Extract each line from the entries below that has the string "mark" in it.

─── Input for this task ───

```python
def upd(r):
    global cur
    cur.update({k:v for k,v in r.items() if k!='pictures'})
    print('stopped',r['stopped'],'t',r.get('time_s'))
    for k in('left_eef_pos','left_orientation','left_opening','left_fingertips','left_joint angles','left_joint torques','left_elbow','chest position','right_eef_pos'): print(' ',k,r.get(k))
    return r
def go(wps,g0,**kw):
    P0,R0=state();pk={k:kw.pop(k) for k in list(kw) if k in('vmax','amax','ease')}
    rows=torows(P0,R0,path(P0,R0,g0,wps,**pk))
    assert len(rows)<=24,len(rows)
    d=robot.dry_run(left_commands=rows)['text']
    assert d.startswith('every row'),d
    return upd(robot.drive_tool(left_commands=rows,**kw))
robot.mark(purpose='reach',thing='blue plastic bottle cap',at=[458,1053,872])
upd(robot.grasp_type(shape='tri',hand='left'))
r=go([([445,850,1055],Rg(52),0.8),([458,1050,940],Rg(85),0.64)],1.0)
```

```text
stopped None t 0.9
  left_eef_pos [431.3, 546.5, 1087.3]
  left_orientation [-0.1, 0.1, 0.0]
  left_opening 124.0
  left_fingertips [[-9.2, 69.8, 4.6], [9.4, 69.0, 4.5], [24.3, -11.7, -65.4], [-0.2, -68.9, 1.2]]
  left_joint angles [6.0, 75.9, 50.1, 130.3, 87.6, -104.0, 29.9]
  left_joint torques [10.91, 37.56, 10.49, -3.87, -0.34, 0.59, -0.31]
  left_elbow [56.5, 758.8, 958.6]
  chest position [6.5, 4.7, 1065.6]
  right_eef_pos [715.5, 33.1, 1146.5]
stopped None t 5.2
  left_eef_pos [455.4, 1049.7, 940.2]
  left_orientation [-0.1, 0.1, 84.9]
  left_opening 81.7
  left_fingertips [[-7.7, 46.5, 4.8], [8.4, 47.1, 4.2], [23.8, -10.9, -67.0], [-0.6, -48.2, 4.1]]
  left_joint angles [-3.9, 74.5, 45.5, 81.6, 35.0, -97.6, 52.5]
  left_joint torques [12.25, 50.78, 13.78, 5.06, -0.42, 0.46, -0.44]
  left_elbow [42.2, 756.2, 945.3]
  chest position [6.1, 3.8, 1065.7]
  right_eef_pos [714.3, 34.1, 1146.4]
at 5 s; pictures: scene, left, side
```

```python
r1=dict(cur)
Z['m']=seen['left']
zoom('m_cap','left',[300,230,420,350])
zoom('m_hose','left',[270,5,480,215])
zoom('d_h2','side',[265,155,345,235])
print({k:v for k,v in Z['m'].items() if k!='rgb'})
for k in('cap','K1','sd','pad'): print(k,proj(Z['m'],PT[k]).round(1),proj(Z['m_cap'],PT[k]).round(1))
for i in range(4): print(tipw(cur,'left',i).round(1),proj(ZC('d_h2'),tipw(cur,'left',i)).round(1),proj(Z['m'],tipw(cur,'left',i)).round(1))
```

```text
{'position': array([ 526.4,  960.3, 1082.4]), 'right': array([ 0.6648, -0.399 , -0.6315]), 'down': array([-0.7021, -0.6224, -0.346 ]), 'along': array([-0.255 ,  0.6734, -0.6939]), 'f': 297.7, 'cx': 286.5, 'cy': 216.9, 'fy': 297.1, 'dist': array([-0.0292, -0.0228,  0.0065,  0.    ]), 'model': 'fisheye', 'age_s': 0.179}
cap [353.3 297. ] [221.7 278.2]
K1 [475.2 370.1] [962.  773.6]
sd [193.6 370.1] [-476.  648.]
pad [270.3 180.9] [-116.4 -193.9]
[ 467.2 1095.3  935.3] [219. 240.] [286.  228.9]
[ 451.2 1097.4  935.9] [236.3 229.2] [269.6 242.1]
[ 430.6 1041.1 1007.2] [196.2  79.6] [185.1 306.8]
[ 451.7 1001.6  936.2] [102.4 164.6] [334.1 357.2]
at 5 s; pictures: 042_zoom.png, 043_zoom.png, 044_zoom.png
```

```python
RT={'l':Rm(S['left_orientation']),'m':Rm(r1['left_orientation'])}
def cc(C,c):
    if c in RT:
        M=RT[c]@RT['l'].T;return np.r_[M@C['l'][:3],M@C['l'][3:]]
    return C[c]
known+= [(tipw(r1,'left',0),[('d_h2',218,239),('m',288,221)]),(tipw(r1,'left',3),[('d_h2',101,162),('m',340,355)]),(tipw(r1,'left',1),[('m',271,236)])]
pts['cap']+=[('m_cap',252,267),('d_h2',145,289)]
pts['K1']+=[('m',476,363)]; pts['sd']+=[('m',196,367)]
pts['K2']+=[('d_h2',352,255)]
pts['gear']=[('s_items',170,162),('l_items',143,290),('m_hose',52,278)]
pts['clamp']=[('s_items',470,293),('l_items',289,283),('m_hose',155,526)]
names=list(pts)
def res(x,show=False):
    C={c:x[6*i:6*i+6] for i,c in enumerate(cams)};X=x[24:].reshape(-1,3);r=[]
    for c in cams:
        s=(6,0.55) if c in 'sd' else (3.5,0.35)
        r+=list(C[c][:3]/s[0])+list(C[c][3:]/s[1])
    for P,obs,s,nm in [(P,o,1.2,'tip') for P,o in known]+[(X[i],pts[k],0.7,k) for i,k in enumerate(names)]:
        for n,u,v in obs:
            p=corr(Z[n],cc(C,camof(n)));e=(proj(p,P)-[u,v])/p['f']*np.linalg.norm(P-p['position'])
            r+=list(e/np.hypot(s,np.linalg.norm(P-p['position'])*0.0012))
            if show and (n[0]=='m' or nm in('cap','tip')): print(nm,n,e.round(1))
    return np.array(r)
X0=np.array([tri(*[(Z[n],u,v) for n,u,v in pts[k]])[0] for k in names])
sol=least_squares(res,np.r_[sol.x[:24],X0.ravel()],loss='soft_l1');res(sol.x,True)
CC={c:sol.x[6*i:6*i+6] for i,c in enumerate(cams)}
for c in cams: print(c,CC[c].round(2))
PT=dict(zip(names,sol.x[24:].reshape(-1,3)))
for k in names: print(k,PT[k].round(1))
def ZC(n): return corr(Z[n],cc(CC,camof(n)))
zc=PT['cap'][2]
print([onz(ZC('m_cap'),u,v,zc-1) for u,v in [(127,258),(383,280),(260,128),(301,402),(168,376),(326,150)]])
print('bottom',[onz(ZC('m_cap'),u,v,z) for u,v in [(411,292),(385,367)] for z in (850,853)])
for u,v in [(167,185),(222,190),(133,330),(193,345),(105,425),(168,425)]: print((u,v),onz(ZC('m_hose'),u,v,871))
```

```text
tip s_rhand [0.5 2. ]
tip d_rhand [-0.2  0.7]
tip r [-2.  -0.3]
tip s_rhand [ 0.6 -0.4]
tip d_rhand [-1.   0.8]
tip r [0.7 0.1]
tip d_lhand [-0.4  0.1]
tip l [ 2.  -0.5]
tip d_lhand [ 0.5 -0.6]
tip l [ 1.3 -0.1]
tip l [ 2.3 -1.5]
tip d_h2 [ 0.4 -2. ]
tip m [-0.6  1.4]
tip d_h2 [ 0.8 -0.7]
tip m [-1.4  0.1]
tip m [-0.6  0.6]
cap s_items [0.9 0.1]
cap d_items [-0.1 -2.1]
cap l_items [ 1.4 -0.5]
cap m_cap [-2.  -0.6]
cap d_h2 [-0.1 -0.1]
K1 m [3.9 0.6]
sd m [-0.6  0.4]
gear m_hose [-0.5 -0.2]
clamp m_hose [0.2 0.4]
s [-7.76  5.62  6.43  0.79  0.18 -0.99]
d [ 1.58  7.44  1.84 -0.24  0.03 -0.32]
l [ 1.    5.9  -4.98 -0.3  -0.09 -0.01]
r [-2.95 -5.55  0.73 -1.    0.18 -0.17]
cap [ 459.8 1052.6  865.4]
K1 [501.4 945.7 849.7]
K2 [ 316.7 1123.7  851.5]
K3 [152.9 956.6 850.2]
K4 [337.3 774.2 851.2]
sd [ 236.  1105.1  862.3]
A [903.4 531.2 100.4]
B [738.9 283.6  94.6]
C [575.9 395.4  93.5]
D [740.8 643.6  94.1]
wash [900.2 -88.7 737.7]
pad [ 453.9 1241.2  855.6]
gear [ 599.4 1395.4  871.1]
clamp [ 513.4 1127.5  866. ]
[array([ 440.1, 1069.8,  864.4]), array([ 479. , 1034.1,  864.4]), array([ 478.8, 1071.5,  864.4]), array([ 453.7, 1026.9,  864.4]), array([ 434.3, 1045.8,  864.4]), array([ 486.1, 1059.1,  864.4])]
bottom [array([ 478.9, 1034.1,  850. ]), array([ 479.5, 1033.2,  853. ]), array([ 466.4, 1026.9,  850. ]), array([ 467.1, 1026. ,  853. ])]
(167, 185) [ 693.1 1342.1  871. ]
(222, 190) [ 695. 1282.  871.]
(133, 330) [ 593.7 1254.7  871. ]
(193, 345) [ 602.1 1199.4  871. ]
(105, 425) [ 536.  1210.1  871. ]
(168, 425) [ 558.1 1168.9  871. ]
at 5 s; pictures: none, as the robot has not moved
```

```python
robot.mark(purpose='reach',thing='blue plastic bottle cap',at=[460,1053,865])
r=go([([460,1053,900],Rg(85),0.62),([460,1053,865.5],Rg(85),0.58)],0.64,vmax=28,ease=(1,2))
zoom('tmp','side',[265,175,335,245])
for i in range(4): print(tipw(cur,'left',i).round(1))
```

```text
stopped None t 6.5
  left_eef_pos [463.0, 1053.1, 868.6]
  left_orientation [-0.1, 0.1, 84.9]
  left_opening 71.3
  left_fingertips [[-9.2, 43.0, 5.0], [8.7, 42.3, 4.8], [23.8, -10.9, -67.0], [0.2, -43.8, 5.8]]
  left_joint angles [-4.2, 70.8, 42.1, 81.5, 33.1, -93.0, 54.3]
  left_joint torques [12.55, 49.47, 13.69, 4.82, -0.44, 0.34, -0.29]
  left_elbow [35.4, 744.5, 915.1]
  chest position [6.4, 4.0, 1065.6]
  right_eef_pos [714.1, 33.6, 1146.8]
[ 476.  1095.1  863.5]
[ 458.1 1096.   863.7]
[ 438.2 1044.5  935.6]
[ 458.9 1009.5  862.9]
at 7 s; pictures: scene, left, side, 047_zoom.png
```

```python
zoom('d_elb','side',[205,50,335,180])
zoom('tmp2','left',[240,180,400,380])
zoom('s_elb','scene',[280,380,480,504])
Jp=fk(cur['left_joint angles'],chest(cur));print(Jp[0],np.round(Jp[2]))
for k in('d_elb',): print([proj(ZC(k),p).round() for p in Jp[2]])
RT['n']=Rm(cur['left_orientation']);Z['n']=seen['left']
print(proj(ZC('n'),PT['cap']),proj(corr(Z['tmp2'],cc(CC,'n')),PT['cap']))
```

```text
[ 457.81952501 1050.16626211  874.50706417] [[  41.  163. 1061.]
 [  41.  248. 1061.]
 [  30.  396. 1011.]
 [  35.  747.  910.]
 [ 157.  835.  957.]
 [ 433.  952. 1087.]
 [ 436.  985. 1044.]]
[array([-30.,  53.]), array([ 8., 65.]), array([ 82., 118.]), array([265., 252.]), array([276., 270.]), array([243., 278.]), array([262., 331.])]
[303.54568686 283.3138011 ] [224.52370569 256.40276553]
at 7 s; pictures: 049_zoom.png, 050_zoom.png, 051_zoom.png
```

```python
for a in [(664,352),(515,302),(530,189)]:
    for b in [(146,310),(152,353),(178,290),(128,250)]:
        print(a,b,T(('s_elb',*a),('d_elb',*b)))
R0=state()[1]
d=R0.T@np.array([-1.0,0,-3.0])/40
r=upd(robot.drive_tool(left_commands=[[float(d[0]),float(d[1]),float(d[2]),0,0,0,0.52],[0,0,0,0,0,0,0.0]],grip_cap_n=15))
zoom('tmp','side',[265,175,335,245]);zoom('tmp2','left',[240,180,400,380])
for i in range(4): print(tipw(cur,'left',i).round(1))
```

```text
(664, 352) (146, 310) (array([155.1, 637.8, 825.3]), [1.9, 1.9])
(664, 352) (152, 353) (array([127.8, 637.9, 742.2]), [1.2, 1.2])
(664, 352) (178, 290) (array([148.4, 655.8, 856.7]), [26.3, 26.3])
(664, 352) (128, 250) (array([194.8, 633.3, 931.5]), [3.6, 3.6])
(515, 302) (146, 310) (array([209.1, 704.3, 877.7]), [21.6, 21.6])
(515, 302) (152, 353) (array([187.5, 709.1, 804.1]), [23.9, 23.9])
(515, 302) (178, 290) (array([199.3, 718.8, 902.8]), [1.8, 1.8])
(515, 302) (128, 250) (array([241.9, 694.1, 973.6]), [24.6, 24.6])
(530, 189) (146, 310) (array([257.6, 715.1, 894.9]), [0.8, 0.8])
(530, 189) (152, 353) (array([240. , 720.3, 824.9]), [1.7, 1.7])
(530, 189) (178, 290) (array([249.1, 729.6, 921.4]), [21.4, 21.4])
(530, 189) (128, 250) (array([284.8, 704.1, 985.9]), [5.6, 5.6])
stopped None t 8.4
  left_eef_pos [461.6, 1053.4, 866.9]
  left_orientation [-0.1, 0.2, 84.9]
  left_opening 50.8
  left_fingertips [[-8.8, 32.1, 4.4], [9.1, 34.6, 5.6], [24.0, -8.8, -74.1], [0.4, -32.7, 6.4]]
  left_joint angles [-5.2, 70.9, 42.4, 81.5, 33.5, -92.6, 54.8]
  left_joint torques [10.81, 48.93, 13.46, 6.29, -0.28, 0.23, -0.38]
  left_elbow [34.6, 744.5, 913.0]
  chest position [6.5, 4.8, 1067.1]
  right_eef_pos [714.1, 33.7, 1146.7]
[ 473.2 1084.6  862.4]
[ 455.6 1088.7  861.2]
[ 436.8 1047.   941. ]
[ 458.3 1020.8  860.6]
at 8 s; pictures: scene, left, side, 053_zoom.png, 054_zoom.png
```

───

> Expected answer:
robot.mark(purpose='reach',thing='blue plastic bottle cap',at=[458,1053,872])
robot.mark(purpose='reach',thing='blue plastic bottle cap',at=[460,1053,865])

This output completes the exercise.